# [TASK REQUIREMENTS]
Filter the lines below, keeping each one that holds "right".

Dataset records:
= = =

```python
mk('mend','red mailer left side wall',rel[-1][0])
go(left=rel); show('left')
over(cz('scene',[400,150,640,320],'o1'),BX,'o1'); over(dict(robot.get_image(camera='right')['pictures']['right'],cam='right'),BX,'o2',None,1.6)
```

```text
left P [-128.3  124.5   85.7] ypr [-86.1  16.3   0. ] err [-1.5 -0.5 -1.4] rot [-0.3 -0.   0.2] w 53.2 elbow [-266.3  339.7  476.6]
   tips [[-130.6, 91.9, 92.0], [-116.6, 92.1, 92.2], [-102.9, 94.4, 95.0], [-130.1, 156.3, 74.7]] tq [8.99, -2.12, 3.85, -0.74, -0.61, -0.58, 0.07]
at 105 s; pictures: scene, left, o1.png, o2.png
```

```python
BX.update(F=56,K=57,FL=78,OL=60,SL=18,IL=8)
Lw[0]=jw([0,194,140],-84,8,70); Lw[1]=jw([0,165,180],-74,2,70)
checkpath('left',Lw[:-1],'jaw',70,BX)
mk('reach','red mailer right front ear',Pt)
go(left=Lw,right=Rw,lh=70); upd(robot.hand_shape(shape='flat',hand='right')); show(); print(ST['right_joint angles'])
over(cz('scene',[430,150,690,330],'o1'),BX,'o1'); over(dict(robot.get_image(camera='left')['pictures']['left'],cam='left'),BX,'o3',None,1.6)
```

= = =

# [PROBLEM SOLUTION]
over(cz('scene',[400,150,640,320],'o1'),BX,'o1'); over(dict(robot.get_image(camera='right')['pictures']['right'],cam='right'),BX,'o2',None,1.6)
mk('reach','red mailer right front ear',Pt)
go(left=Lw,right=Rw,lh=70); upd(robot.hand_shape(shape='flat',hand='right')); show(); print(ST['right_joint angles'])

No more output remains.